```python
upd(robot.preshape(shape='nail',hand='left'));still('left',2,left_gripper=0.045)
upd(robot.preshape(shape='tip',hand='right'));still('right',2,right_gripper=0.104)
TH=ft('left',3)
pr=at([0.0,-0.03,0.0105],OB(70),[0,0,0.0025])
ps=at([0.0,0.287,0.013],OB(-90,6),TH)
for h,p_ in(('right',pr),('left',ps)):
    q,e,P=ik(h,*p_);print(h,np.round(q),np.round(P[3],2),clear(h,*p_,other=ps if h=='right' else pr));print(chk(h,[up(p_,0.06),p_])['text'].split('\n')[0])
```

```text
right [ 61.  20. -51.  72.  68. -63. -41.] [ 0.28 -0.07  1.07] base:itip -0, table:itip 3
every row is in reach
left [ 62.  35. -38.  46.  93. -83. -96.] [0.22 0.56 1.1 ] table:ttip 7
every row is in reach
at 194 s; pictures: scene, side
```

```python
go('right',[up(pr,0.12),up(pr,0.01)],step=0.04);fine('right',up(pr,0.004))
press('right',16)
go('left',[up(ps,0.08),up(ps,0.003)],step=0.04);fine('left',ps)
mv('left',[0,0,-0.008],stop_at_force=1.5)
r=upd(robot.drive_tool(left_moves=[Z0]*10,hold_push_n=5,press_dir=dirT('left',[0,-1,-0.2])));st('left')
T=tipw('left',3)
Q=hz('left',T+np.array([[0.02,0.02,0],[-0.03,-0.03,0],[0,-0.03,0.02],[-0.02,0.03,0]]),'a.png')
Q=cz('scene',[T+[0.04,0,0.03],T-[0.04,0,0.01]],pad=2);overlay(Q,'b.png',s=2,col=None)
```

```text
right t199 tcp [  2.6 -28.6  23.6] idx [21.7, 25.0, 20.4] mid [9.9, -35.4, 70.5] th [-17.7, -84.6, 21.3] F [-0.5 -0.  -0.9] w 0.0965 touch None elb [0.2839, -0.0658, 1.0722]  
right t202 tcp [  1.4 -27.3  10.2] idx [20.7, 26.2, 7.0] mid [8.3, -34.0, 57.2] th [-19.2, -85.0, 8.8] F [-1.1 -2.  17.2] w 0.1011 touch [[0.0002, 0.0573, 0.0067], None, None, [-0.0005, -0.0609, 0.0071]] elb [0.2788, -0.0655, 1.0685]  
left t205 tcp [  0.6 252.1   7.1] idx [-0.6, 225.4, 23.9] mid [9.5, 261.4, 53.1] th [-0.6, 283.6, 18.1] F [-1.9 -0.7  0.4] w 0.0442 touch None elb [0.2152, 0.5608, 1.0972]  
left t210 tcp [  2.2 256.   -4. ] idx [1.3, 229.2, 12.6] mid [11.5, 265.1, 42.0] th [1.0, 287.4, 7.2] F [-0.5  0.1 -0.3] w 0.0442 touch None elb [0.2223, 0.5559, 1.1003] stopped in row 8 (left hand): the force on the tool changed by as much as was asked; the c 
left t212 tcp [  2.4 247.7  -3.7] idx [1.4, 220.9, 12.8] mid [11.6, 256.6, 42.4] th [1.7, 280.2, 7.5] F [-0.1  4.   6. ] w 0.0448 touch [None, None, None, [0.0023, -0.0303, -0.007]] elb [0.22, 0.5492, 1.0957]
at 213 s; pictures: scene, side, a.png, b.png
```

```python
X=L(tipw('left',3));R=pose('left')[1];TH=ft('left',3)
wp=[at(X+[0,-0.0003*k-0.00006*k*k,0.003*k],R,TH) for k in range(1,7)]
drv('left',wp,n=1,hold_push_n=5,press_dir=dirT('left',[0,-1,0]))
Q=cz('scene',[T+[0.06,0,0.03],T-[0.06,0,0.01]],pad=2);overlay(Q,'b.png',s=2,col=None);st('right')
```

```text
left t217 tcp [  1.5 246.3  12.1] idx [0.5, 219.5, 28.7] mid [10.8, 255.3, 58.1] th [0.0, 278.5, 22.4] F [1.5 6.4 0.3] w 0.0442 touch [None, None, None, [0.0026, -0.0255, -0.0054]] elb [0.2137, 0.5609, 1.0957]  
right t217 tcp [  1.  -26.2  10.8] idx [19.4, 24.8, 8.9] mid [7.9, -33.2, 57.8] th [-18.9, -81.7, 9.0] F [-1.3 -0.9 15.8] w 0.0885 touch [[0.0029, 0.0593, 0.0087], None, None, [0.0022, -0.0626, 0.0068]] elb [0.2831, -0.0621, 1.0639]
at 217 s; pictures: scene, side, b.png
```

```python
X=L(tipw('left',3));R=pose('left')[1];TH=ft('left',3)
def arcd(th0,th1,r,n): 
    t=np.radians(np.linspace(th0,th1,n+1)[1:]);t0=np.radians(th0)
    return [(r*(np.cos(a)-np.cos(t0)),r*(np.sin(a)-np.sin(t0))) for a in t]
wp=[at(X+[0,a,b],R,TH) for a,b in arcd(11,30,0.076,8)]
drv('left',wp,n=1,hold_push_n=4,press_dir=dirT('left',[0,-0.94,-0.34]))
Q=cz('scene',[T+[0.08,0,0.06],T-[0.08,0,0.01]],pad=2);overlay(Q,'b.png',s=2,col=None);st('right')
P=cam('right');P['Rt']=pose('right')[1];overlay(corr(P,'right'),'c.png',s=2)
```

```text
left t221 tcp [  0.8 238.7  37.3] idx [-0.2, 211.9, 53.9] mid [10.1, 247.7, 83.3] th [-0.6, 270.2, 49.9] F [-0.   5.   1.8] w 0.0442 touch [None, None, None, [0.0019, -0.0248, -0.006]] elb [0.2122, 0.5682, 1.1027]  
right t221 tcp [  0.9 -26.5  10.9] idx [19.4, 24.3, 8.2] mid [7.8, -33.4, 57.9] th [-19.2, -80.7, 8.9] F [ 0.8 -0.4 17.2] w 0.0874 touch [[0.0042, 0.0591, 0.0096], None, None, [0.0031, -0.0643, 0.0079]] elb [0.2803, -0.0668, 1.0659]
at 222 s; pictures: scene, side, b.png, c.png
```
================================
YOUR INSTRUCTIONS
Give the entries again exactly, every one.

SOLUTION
```python
upd(robot.preshape(shape='nail',hand='left'));still('left',2,left_gripper=0.045)
upd(robot.preshape(shape='tip',hand='right'));still('right',2,right_gripper=0.104)
TH=ft('left',3)
pr=at([0.0,-0.03,0.0105],OB(70),[0,0,0.0025])
ps=at([0.0,0.287,0.013],OB(-90,6),TH)
for h,p_ in(('right',pr),('left',ps)):
    q,e,P=ik(h,*p_);print(h,np.round(q),np.round(P[3],2),clear(h,*p_,other=ps if h=='right' else pr));print(chk(h,[up(p_,0.06),p_])['text'].split('\n')[0])
```

```text
right [ 61.  20. -51.  72.  68. -63. -41.] [ 0.28 -0.07  1.07] base:itip -0, table:itip 3
every row is in reach
left [ 62.  35. -38.  46.  93. -83. -96.] [0.22 0.56 1.1 ] table:ttip 7
every row is in reach
at 194 s; pictures: scene, side
```

```python
go('right',[up(pr,0.12),up(pr,0.01)],step=0.04);fine('right',up(pr,0.004))
press('right',16)
go('left',[up(ps,0.08),up(ps,0.003)],step=0.04);fine('left',ps)
mv('left',[0,0,-0.008],stop_at_force=1.5)
r=upd(robot.drive_tool(left_moves=[Z0]*10,hold_push_n=5,press_dir=dirT('left',[0,-1,-0.2])));st('left')
T=tipw('left',3)
Q=hz('left',T+np.array([[0.02,0.02,0],[-0.03,-0.03,0],[0,-0.03,0.02],[-0.02,0.03,0]]),'a.png')
Q=cz('scene',[T+[0.04,0,0.03],T-[0.04,0,0.01]],pad=2);overlay(Q,'b.png',s=2,col=None)
```

```text
right t199 tcp [  2.6 -28.6  23.6] idx [21.7, 25.0, 20.4] mid [9.9, -35.4, 70.5] th [-17.7, -84.6, 21.3] F [-0.5 -0.  -0.9] w 0.0965 touch None elb [0.2839, -0.0658, 1.0722]  
right t202 tcp [  1.4 -27.3  10.2] idx [20.7, 26.2, 7.0] mid [8.3, -34.0, 57.2] th [-19.2, -85.0, 8.8] F [-1.1 -2.  17.2] w 0.1011 touch [[0.0002, 0.0573, 0.0067], None, None, [-0.0005, -0.0609, 0.0071]] elb [0.2788, -0.0655, 1.0685]  
left t205 tcp [  0.6 252.1   7.1] idx [-0.6, 225.4, 23.9] mid [9.5, 261.4, 53.1] th [-0.6, 283.6, 18.1] F [-1.9 -0.7  0.4] w 0.0442 touch None elb [0.2152, 0.5608, 1.0972]  
left t210 tcp [  2.2 256.   -4. ] idx [1.3, 229.2, 12.6] mid [11.5, 265.1, 42.0] th [1.0, 287.4, 7.2] F [-0.5  0.1 -0.3] w 0.0442 touch None elb [0.2223, 0.5559, 1.1003] stopped in row 8 (left hand): the force on the tool changed by as much as was asked; the c 
left t212 tcp [  2.4 247.7  -3.7] idx [1.4, 220.9, 12.8] mid [11.6, 256.6, 42.4] th [1.7, 280.2, 7.5] F [-0.1  4.   6. ] w 0.0448 touch [None, None, None, [0.0023, -0.0303, -0.007]] elb [0.22, 0.5492, 1.0957]
at 213 s; pictures: scene, side, a.png, b.png
```

```python
X=L(tipw('left',3));R=pose('left')[1];TH=ft('left',3)
wp=[at(X+[0,-0.0003*k-0.00006*k*k,0.003*k],R,TH) for k in range(1,7)]
drv('left',wp,n=1,hold_push_n=5,press_dir=dirT('left',[0,-1,0]))
Q=cz('scene',[T+[0.06,0,0.03],T-[0.06,0,0.01]],pad=2);overlay(Q,'b.png',s=2,col=None);st('right')
```

```text
left t217 tcp [  1.5 246.3  12.1] idx [0.5, 219.5, 28.7] mid [10.8, 255.3, 58.1] th [0.0, 278.5, 22.4] F [1.5 6.4 0.3] w 0.0442 touch [None, None, None, [0.0026, -0.0255, -0.0054]] elb [0.2137, 0.5609, 1.0957]  
right t217 tcp [  1.  -26.2  10.8] idx [19.4, 24.8, 8.9] mid [7.9, -33.2, 57.8] th [-18.9, -81.7, 9.0] F [-1.3 -0.9 15.8] w 0.0885 touch [[0.0029, 0.0593, 0.0087], None, None, [0.0022, -0.0626, 0.0068]] elb [0.2831, -0.0621, 1.0639]
at 217 s; pictures: scene, side, b.png
```

```python
X=L(tipw('left',3));R=pose('left')[1];TH=ft('left',3)
def arcd(th0,th1,r,n): 
    t=np.radians(np.linspace(th0,th1,n+1)[1:]);t0=np.radians(th0)
    return [(r*(np.cos(a)-np.cos(t0)),r*(np.sin(a)-np.sin(t0))) for a in t]
wp=[at(X+[0,a,b],R,TH) for a,b in arcd(11,30,0.076,8)]
drv('left',wp,n=1,hold_push_n=4,press_dir=dirT('left',[0,-0.94,-0.34]))
Q=cz('scene',[T+[0.08,0,0.06],T-[0.08,0,0.01]],pad=2);overlay(Q,'b.png',s=2,col=None);st('right')
P=cam('right');P['Rt']=pose('right')[1];overlay(corr(P,'right'),'c.png',s=2)
```

```text
left t221 tcp [  0.8 238.7  37.3] idx [-0.2, 211.9, 53.9] mid [10.1, 247.7, 83.3] th [-0.6, 270.2, 49.9] F [-0.   5.   1.8] w 0.0442 touch [None, None, None, [0.0019, -0.0248, -0.006]] elb [0.2122, 0.5682, 1.1027]  
right t221 tcp [  0.9 -26.5  10.9] idx [19.4, 24.3, 8.2] mid [7.8, -33.4, 57.9] th [-19.2, -80.7, 8.9] F [ 0.8 -0.4 17.2] w 0.0874 touch [[0.0042, 0.0591, 0.0096], None, None, [0.0031, -0.0643, 0.0079]] elb [0.2803, -0.0668, 1.0659]
at 222 s; pictures: scene, side, b.png, c.png
```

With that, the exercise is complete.